Vom Adel wurde dieses Edikt sehr kritisch gesehen, schmälerte es doch dessen bisherige Machtstellung und seine Vorrechte. Als Hauptproblem bei der Umsetzung des Ediktes stellte sich schnell der Eigentumserwerb an den bewirtschafteten Flächen heraus. Deshalb wurde am 14. September 1811 das „Regulierungsedikt“ erlassen, das alle Bauern zu Eigentümern der Höfe machte, die sie bewirtschafteten. Als Entschädigung erhielt der Gutsherr einen Teil des genutzten Landes. Viele Dienstverpflichtungen dem Gutsherrn gegenüber wurden entschädigungslos gestrichen. Allerdings traf dies nicht auf Fron- und Naturaldienste zu. Deren Wert wurde ermittelt und musste in Raten an den Gutsherrn gezahlt werden.

Wie die Umsetzung der Edikte von 1807 und 1811 in Baugstkorallen vor sich ging, weil der damalige Besitzer des Gutes durch Gerichtsurteile zur Aufteilung des Landes an die Bauern gezwungen werden musste, ist in alten Katasterunterlagen beschrieben. Im August 1833 wurde folgender Vertrag geschlossen:

Infolge des Edikts vom 14. September 1811 und der Declaration desselben am 29. Mai 1816 trugen auch die bäuerlichen Wirthe des Guts Baugstkorallen auf die Regulierung ihrer Verhältnisse zur Gutsherrschaft an; der Letztere bestritt die Regulierungsfähigkeit der Höfe, ließ sich indeß in der Sache nicht gehörig aus und es erging unterm 18. Oktober 1825 der Bescheid zu Gunsten der Provocanten. Die Gutsherrschaft legte zwar gegen diese Entscheidung die Restitutionsklage ein, es wurde aber in Appelation unterm 24. Oktober 1827 die erste Entscheidung der Königlichen General Commission bestätigt. In Folge dieser Anerkenntniß hatten indeß die bäuerlichen Wirthe die Scharwerksdienste verweigert, und die Gutsherrschaft klagte auf Erfüllung; wurde indeß auch mit dieser Klage in 3 Instanzen durch die Entscheidung der Königlichen General Commission vom 11. Juli 1828, des Königlichen Revisons Kollegis vom 25. April 1828 und des Königlichen Geheimen Obertribunals am 16. Juni 1830 abgewiesen, worauf dann endlich mit der Regulierung vorgegangen, der Regulierungs- und Separationsplan angelegt und bei der Nichtannahme seitens der bäuerlichen Wirthe, durch die Entscheidung der Königl. General Commission vom 1. Dezember 1832 bestätigt wurde.
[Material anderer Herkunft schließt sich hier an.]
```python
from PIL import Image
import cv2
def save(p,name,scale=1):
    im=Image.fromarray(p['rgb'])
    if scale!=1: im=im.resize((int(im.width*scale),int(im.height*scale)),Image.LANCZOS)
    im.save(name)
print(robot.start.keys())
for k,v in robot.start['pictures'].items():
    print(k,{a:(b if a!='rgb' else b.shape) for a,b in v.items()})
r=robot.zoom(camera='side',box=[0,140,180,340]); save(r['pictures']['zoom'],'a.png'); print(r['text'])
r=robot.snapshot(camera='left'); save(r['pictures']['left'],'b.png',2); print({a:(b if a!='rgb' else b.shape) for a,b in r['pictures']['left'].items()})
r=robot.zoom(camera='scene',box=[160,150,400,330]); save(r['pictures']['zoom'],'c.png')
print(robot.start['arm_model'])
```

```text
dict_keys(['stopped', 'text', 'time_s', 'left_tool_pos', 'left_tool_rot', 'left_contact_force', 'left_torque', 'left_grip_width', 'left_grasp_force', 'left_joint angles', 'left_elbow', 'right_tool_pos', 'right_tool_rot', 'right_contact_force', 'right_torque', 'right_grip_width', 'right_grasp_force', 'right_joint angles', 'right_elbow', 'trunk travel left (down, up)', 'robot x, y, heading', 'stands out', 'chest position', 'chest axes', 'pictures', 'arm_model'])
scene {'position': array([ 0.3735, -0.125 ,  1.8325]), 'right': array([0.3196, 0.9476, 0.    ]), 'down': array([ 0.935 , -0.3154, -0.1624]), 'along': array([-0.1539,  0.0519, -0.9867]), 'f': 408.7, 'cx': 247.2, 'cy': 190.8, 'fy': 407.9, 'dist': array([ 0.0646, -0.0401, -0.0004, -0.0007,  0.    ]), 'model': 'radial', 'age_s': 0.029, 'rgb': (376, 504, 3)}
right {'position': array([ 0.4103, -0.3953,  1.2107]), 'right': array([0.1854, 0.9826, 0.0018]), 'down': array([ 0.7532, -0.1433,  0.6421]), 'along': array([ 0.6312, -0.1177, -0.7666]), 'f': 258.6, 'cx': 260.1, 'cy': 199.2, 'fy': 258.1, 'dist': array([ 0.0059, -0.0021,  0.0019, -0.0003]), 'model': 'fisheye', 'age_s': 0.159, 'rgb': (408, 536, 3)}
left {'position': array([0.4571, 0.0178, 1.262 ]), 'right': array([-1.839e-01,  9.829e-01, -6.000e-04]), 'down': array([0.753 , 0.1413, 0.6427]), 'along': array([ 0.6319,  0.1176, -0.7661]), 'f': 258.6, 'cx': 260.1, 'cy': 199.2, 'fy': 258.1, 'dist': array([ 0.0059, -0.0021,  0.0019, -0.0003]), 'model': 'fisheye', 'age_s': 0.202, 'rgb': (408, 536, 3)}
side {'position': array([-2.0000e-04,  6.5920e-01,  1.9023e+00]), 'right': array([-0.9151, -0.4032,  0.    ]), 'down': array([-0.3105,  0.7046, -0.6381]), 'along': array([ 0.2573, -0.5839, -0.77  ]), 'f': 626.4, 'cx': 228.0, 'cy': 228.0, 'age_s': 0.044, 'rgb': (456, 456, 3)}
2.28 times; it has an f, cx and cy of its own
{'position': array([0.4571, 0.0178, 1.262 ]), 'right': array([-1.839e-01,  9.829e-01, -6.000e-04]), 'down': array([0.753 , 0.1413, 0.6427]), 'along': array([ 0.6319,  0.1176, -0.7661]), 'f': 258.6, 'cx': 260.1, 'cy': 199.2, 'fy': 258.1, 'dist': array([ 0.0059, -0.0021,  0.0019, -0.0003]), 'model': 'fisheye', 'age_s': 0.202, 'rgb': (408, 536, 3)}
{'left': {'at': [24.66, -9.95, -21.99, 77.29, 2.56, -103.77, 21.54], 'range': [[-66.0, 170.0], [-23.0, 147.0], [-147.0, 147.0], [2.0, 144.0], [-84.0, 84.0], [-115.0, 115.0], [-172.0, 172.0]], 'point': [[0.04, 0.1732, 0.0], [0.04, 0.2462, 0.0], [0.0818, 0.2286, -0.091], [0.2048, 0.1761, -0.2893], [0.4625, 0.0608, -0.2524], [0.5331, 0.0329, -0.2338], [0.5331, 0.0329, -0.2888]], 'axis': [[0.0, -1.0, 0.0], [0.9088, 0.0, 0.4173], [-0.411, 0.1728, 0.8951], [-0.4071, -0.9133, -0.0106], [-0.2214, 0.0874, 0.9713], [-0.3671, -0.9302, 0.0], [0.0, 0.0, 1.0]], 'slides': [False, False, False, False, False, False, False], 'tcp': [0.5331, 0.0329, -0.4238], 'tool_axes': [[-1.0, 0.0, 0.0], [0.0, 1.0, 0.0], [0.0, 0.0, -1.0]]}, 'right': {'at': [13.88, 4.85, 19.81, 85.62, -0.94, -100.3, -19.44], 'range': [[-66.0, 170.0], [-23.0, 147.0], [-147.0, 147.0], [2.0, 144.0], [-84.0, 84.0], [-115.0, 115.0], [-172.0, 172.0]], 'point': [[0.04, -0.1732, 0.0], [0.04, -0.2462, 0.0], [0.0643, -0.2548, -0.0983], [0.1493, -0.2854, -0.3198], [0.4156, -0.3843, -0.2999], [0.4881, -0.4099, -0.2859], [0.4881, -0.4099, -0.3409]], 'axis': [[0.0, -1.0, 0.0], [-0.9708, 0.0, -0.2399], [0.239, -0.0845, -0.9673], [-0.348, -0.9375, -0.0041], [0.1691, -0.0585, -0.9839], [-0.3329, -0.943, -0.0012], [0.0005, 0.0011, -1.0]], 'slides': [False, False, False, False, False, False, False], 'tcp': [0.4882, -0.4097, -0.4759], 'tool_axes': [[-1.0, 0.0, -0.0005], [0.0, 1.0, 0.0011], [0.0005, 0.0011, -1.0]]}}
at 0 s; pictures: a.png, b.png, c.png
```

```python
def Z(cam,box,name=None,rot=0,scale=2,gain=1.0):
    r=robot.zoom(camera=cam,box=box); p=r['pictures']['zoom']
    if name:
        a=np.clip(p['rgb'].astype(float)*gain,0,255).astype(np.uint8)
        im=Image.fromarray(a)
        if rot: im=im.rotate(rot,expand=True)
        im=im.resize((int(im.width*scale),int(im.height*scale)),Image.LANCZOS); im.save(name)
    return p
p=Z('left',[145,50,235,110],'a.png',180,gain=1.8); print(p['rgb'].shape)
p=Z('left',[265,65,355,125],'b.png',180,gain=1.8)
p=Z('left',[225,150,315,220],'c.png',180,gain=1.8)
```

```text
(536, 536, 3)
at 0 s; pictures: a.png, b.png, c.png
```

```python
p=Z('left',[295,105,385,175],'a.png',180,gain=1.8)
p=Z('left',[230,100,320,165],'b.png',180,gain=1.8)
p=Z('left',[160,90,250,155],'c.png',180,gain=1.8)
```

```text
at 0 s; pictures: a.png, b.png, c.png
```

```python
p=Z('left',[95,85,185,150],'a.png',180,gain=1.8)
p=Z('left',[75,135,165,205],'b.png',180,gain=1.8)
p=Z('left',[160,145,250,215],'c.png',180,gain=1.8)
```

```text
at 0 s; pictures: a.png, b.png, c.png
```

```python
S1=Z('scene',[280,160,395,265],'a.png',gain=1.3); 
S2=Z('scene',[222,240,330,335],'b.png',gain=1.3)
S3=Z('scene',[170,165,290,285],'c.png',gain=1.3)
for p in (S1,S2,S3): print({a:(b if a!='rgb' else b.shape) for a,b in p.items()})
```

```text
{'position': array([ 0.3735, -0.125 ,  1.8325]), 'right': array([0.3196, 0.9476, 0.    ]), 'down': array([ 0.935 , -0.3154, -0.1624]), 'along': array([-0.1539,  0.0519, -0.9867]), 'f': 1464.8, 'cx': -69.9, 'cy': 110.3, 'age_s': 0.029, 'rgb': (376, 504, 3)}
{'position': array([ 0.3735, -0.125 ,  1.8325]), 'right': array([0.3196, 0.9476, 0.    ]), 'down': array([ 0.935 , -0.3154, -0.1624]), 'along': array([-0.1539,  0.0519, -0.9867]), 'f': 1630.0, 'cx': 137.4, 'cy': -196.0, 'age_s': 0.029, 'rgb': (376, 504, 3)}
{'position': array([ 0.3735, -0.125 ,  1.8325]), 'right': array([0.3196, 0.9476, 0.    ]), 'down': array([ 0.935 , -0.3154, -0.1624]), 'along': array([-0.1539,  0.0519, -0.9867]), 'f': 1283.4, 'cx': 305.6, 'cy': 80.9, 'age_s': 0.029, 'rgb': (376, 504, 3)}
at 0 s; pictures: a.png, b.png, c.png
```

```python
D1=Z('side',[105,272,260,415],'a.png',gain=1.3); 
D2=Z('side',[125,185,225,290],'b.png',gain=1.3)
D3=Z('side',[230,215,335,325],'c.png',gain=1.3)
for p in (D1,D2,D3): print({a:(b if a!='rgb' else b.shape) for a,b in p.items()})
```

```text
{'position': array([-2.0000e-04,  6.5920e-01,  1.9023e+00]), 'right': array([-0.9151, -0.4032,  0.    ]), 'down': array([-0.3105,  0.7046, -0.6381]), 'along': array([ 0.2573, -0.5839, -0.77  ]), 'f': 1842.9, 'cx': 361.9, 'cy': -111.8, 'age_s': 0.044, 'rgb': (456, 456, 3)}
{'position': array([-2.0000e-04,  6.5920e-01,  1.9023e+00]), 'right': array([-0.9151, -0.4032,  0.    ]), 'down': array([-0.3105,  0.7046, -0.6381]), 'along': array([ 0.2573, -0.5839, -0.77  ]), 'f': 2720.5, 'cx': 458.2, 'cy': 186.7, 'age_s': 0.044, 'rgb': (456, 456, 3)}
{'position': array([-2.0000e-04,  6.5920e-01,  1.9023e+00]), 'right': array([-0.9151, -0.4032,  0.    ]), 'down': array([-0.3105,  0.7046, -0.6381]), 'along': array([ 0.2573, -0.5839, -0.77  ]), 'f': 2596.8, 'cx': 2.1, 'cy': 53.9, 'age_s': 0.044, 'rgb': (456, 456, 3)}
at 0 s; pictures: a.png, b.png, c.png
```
Das Gut Baugstkorallen gehört gegenwärtig dem Kaufmann Johann Friedrich Rosenbaum, welcher dasselbe im Wege der Subhastation erstanden hat. Dasselbe enthält außer den Vorwerksländereien, welche der Gutsherr in Besitz und Nutzung hat, 12 bäuerliche Grundstücke, wovon jedoch bei Publikation des Ediktes vom 14. September 1811 nur noch 9 Grundstücke mit bäuerlichen Wirthen besetzt gewesen, denen die Regulierungsfähigkeit als erbliche Wirthe nach dem 1. Abschnitt des Ediktes eingeräumt worden, und zwar

  • 1. Jons und Marinke geb. Masuhr/Dzwillussche Eheleute. Im Jahre 1811 hatte dieser Hof der Martin Masuhr in Besitz, der im Jahr 1824 verstorben und den Hof an die Tochter Marinke verehelichte Dzwillus vererbt hat
  • 2. Jacob Masuhr war bei Erscheinung des Edikts vom 14. Sept. 1811 im Besitz des Hofes
  • 3. George Klaws war bereits bei der Erscheinung des Edikts im Besitz des Hofes
  • 4. Jurgis Berteitis hat den Hof von seinem Vater, dem Martin Bertaitis, der im Jahre 1811 Besitzer gewesen, ererbt und besitzt denselben seit dem Jahre 1822
  • 5. Adam Dubszus hat den Hof von Martin Besdzentis erhalten, den derselbe von seinem Vater Anskis Besdzentis, der im Jahr 1811 Besitzer gewesen, ererbt hat
  • 6. Anskis Kobuss war bereits bei der Erscheinung des Edikts vom 14. September 1811 im Besitz des Hofes
  • 7. Martin Bertaitis wie vor
  • 8. Christoph Paschalis hat den Hof von seinem Vater Christoph Paschalis, der im Jahr 1811 Besitzer gewesen, ererbt
  • 9. Martin Mestars hat den Hof von seinem Vater Martin Mestars, der im Jahr 1811 Besitzer gewesen, ererbt

Die übrigen 3 Grundstücke sind im Jahr 1811 nicht mehr mit bäuerlichen Wirthen besetzt gewesen, daher hat die Gutsherrschaft solche zum Gute eingezogen.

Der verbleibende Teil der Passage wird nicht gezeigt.